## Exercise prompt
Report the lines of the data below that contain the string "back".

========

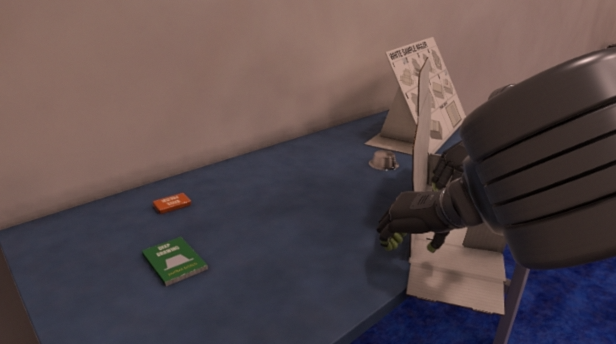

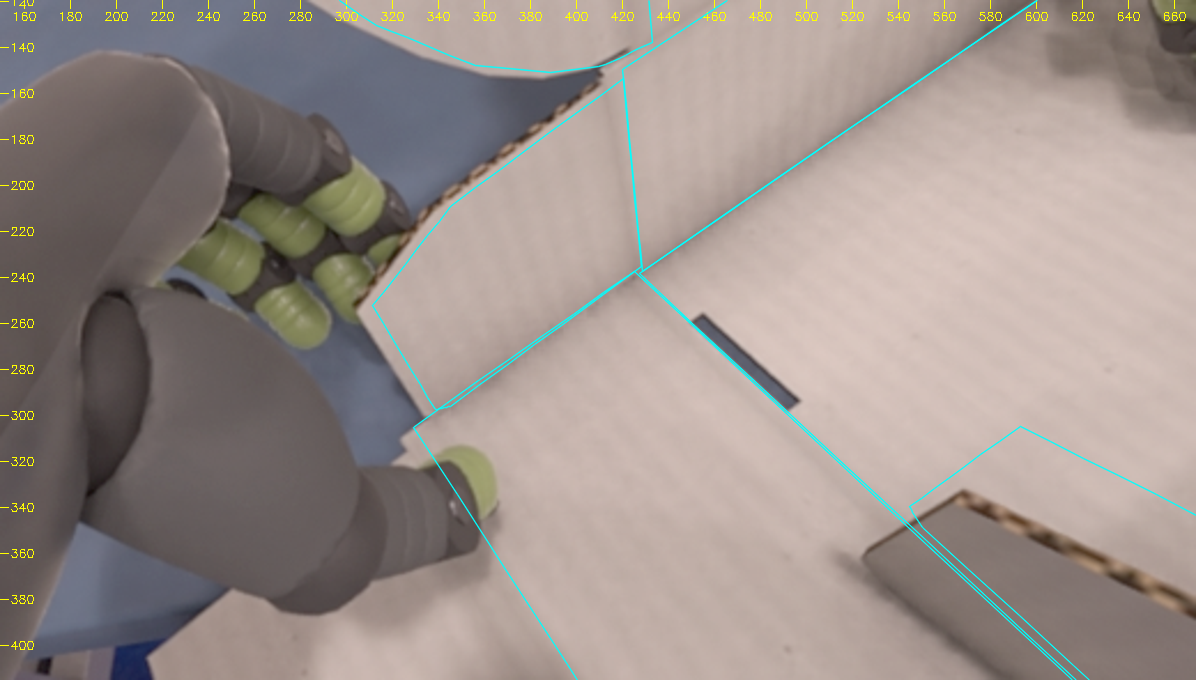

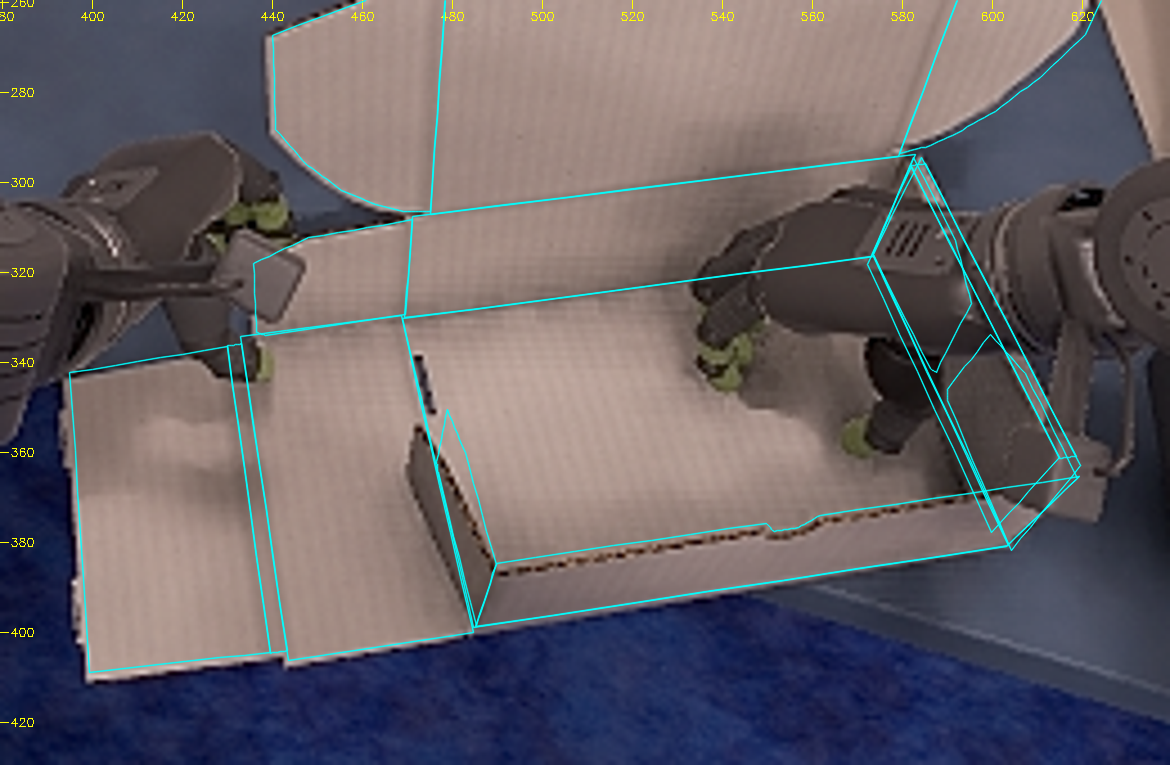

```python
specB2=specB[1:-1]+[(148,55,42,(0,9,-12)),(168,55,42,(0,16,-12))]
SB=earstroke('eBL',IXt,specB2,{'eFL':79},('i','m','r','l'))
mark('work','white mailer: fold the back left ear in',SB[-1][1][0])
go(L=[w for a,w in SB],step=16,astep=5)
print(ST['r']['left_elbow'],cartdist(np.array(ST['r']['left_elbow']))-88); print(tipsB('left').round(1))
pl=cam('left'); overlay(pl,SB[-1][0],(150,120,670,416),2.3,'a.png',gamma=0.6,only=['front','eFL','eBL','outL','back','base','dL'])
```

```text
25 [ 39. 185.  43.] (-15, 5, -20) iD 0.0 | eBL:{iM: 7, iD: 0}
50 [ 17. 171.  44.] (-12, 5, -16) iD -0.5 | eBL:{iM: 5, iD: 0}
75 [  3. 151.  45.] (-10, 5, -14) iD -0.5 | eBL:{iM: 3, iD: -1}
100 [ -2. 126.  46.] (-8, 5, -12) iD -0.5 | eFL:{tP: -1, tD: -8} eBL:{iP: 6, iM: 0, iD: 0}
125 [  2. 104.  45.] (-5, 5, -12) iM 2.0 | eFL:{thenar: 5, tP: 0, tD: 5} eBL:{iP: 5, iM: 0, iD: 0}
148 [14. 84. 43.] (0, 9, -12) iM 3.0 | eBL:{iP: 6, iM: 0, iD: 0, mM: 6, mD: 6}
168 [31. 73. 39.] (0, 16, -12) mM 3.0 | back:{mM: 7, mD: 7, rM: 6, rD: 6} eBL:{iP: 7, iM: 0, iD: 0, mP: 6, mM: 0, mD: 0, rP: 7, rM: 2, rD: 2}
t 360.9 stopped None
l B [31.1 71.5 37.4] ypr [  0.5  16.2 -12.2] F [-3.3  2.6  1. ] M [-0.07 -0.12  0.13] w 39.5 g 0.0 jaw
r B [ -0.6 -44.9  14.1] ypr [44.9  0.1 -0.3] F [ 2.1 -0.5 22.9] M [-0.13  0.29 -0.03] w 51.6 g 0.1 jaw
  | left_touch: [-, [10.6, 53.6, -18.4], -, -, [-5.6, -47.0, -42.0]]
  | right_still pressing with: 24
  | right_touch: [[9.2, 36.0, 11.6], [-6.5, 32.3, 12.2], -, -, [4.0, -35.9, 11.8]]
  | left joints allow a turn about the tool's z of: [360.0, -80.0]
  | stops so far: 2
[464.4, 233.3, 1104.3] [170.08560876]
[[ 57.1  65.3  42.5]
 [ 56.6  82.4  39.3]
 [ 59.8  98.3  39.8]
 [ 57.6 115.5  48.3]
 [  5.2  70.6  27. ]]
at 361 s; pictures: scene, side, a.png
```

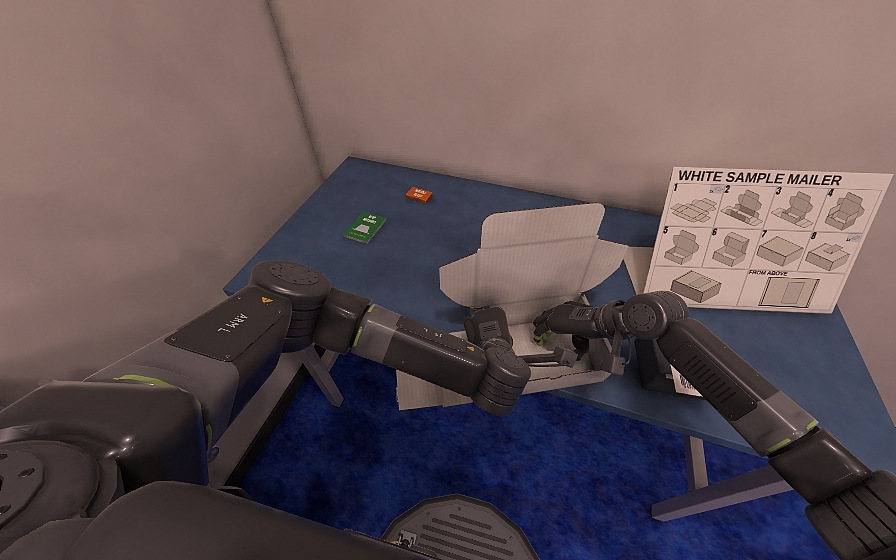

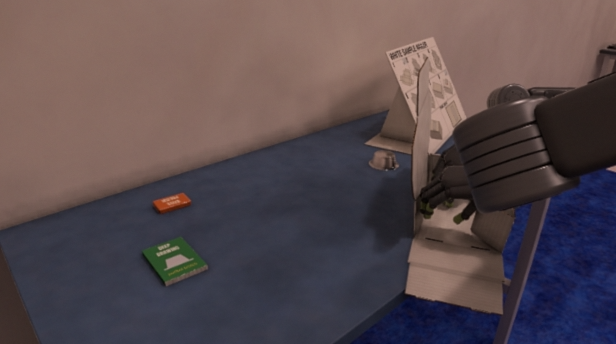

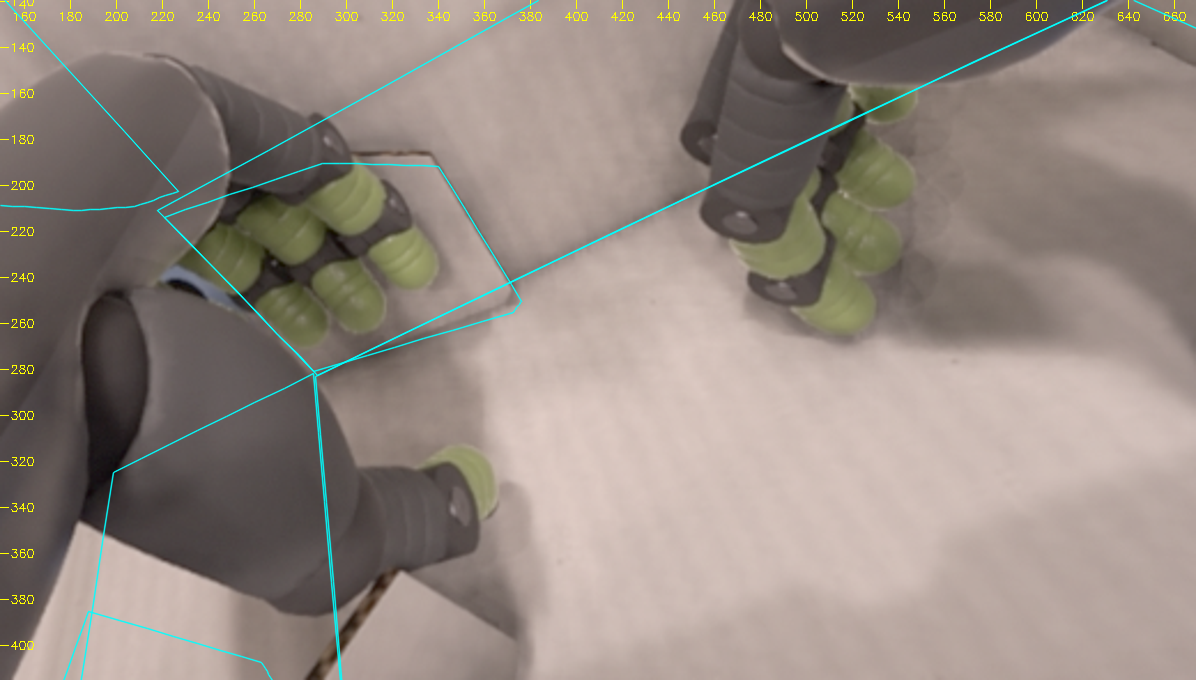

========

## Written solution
mark('work','white mailer: fold the back left ear in',SB[-1][1][0])
pl=cam('left'); overlay(pl,SB[-1][0],(150,120,670,416),2.3,'a.png',gamma=0.6,only=['front','eFL','eBL','outL','back','base','dL'])
168 [31. 73. 39.] (0, 16, -12) mM 3.0 | back:{mM: 7, mD: 7, rM: 6, rD: 6} eBL:{iP: 7, iM: 0, iD: 0, mP: 6, mM: 0, mD: 0, rP: 7, rM: 2, rD: 2}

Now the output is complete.